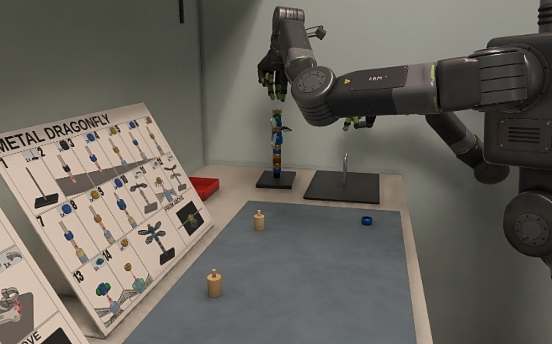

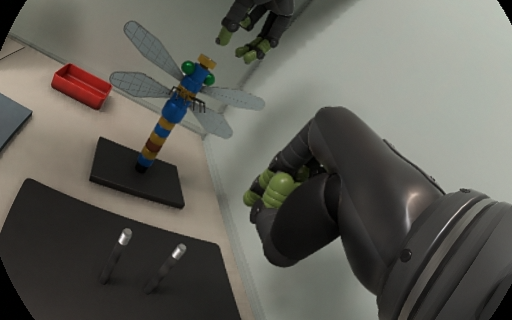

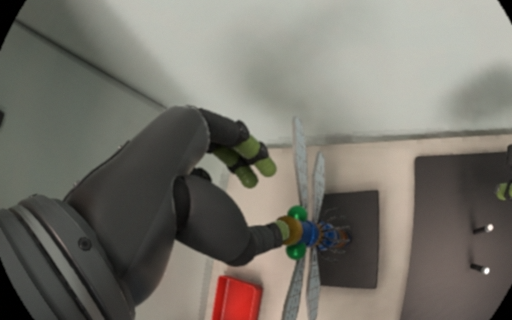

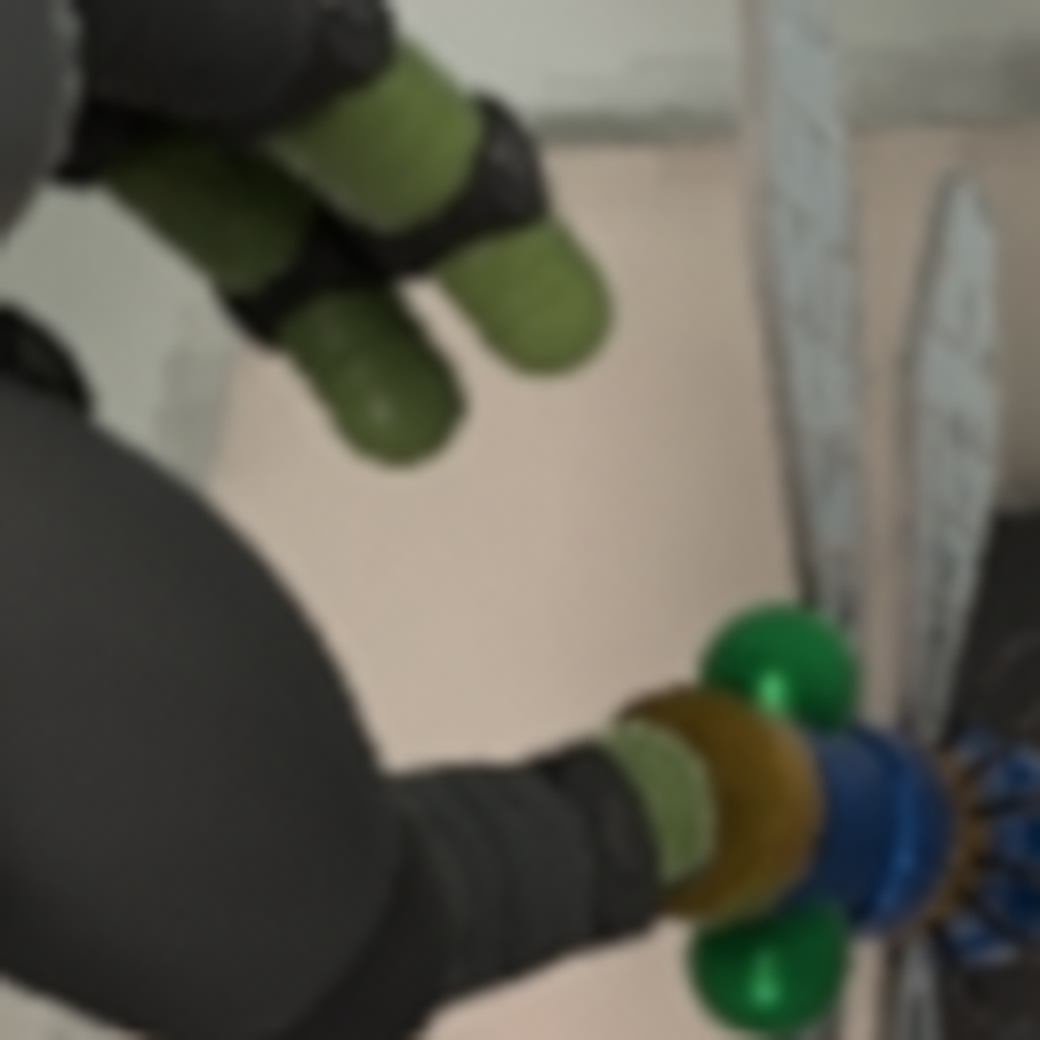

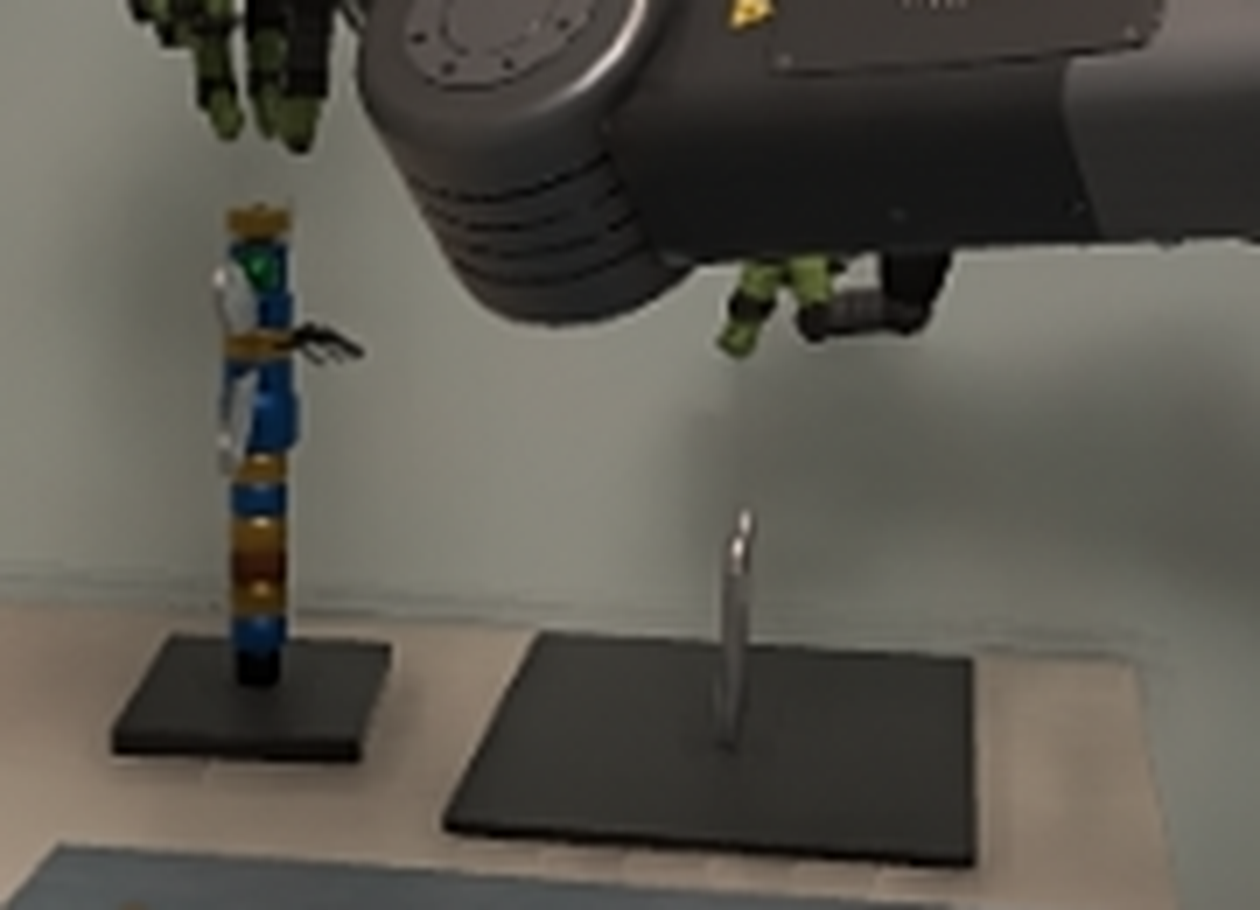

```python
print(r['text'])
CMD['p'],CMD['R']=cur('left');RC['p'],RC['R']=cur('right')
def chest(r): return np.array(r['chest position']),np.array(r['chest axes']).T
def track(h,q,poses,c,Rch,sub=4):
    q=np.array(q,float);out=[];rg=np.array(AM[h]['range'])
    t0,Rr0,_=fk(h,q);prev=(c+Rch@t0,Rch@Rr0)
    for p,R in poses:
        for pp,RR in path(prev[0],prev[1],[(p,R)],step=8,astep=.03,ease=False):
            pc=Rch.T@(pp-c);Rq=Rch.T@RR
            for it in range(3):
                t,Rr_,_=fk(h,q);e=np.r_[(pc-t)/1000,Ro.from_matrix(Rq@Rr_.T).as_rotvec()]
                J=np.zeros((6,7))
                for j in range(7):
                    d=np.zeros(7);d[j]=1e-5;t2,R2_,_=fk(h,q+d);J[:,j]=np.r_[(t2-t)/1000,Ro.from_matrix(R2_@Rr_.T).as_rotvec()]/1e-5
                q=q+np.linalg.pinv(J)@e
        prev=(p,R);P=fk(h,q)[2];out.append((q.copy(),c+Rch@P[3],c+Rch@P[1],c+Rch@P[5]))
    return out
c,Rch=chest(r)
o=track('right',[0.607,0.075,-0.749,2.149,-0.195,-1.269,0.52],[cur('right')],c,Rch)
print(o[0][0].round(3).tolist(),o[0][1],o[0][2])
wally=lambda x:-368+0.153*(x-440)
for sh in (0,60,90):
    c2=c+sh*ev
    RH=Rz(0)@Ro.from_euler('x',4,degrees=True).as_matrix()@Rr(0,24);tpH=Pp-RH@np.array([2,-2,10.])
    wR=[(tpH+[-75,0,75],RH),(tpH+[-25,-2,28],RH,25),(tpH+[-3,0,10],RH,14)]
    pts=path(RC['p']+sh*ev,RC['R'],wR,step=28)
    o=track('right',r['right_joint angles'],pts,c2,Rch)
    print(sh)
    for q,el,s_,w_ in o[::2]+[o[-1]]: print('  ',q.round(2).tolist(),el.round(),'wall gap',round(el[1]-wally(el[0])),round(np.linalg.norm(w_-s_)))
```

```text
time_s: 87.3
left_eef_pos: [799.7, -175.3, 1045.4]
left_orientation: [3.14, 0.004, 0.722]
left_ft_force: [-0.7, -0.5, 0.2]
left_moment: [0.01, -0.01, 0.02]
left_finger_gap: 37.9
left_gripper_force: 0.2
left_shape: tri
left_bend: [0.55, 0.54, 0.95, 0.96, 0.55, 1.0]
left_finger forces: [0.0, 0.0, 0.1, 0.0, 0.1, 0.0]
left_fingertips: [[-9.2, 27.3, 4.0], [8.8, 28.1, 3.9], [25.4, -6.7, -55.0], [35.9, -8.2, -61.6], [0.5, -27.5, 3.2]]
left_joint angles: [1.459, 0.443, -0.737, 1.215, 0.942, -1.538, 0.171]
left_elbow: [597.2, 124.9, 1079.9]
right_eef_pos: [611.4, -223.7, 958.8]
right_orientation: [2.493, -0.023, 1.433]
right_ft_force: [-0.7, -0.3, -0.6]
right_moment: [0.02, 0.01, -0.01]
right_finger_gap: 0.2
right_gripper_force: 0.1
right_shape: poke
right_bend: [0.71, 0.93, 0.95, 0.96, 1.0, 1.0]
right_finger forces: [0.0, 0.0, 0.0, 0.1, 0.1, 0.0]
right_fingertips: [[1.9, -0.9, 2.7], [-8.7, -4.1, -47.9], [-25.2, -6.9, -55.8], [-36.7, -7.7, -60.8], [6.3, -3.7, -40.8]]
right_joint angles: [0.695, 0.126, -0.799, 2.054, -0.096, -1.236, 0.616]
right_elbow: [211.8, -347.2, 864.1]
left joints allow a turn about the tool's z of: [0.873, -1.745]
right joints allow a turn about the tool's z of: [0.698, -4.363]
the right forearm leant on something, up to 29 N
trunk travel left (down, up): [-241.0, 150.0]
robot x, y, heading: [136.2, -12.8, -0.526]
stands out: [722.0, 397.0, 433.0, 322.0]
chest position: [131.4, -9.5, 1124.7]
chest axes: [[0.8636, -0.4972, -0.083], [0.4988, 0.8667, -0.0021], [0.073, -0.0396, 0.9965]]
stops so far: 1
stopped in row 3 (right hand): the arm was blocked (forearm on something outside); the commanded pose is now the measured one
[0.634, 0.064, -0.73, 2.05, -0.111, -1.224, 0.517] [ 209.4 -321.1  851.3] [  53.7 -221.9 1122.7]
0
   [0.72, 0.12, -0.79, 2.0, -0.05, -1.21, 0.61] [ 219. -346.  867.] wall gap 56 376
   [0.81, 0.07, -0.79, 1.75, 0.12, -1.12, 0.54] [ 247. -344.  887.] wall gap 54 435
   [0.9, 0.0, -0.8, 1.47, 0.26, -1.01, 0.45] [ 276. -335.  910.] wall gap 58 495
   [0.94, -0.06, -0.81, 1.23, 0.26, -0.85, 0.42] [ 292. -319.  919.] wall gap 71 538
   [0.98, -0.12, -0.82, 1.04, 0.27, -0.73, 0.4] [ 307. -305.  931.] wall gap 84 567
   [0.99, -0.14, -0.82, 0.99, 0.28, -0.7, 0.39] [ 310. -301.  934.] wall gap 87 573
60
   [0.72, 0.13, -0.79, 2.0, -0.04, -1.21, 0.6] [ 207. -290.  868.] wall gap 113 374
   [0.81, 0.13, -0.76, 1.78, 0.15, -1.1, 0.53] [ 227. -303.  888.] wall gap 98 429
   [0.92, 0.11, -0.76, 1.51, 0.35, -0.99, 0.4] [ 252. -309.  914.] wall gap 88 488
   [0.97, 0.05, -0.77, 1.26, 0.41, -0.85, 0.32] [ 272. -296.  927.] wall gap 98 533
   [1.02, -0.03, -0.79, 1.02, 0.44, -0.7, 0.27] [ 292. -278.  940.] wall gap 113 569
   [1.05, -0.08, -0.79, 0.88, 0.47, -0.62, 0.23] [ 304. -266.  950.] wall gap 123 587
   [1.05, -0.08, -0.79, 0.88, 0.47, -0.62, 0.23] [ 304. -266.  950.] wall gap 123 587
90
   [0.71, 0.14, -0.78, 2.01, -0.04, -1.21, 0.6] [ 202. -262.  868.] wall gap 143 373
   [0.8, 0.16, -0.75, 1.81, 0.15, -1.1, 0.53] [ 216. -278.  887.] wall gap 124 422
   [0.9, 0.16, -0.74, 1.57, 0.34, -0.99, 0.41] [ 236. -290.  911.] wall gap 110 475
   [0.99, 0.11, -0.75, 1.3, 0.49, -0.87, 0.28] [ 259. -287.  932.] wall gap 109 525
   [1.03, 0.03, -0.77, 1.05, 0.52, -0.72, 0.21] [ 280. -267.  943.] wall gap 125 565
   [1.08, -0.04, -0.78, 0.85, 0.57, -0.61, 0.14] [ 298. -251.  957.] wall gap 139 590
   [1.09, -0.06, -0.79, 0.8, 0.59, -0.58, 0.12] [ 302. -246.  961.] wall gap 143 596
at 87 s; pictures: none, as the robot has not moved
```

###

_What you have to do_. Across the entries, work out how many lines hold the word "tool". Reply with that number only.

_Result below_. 2